Whilst the project has the capability to offer predictive policing, it’s a service that has thus far remained largely untapped.

Predictive Policing

A UCLA led team highlight the potential in a recently published paper.  When the mathematical model devised by the team was deployed by the LAPD, it led to a significant reduction in crime rates over a 21 month period.

“Not only did the model predict twice as much crime as trained crime analysts predicted, but it also prevented twice as much crime,” the team say.

Indeed, such was the success of the model that 66% of all LAPD divisions have begun to use it.

Under the Hood

The algorithm was developed after six years of research and fed off of over a decade of crime data.  The aim was to accurately predict times and places that crime will take place based upon this historical data.  The system is also capable of learning as it goes so hopefully becomes smart over time.

“In much the same way that your video streaming service knows what movie you’re going to watch tomorrow, even if your tastes have changed, our algorithm is constantly evolving and adapting to new crime data,” the team say.

The algorithm was tested alongside professional crime analysts to see who could come up with the best predictions.  Analysts were given a map of the police district and asked to identify a location where a crime would take place during a 12 hour period.

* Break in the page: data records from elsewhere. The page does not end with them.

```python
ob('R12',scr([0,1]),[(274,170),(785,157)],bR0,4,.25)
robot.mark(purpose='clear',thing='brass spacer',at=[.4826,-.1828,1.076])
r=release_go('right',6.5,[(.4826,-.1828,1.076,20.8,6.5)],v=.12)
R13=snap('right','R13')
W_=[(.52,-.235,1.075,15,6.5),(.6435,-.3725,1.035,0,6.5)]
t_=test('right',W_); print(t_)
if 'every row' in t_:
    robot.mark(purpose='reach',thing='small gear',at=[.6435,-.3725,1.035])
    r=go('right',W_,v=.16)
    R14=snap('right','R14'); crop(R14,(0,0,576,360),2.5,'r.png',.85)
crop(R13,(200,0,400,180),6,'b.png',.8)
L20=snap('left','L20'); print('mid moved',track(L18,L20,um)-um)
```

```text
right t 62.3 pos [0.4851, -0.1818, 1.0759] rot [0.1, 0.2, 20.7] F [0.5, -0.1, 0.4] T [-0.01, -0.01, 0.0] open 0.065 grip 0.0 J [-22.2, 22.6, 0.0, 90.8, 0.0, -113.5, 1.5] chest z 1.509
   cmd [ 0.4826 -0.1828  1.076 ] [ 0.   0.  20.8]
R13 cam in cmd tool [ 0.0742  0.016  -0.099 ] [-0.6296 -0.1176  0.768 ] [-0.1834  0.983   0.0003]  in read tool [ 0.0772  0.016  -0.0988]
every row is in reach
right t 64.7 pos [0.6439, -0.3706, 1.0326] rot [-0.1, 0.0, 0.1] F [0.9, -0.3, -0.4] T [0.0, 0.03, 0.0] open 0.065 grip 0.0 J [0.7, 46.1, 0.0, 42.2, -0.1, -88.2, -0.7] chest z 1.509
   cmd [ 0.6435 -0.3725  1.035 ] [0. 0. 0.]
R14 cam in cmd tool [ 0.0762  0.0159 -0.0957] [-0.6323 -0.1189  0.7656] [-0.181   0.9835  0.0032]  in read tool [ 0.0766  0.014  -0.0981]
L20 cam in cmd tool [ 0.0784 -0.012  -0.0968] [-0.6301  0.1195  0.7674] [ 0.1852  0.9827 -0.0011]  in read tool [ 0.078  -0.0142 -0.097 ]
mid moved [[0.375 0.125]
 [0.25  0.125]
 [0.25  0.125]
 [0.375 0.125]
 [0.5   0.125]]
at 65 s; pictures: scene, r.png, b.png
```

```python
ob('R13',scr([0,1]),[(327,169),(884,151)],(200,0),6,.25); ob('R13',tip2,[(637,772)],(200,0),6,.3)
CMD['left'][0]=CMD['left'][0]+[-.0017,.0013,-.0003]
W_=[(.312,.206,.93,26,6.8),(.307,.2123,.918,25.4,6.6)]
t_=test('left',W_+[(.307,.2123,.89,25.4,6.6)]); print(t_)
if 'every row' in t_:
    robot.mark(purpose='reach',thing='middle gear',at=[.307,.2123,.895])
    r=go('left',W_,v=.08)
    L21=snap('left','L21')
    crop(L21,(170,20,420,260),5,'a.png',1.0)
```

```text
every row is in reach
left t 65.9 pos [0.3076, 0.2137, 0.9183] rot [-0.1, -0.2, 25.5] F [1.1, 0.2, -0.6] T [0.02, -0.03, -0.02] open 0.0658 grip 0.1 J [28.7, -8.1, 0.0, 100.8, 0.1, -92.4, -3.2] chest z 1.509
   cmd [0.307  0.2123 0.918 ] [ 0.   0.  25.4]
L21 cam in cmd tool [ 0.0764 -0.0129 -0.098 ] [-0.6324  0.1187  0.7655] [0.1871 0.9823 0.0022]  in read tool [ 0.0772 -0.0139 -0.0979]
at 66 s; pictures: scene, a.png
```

Whilst the numbers were relatively low, the algorithm was accurate twice as often as the human analysts.

Through its Paces

The system was then tested in real life settings.  Police offers in three LAPD divisions were deployed to a number of half-block areas based purely on the predictions from the algorithm and the human analysts.

The authors suggest that if the algorithm were deployed throughout Los Angeles, it would save around $9 million per year, but they were confident that this could be improved even more as the algorithm became smarter.

The model is also being used in Kent, England and is being rolled out throughout the county as a result of the trial.

“We have worked closely with counterparts in Los Angeles from the moment we became interested in predictive policing and the benefits it brings to keeping communities safe,” Kent police said.

Eventually, the plan is to roll out the system in police forces throughout the world.  Whilst it’s by no means a fail-safe system, it’s certainly a trend that’s worth keeping an eye on.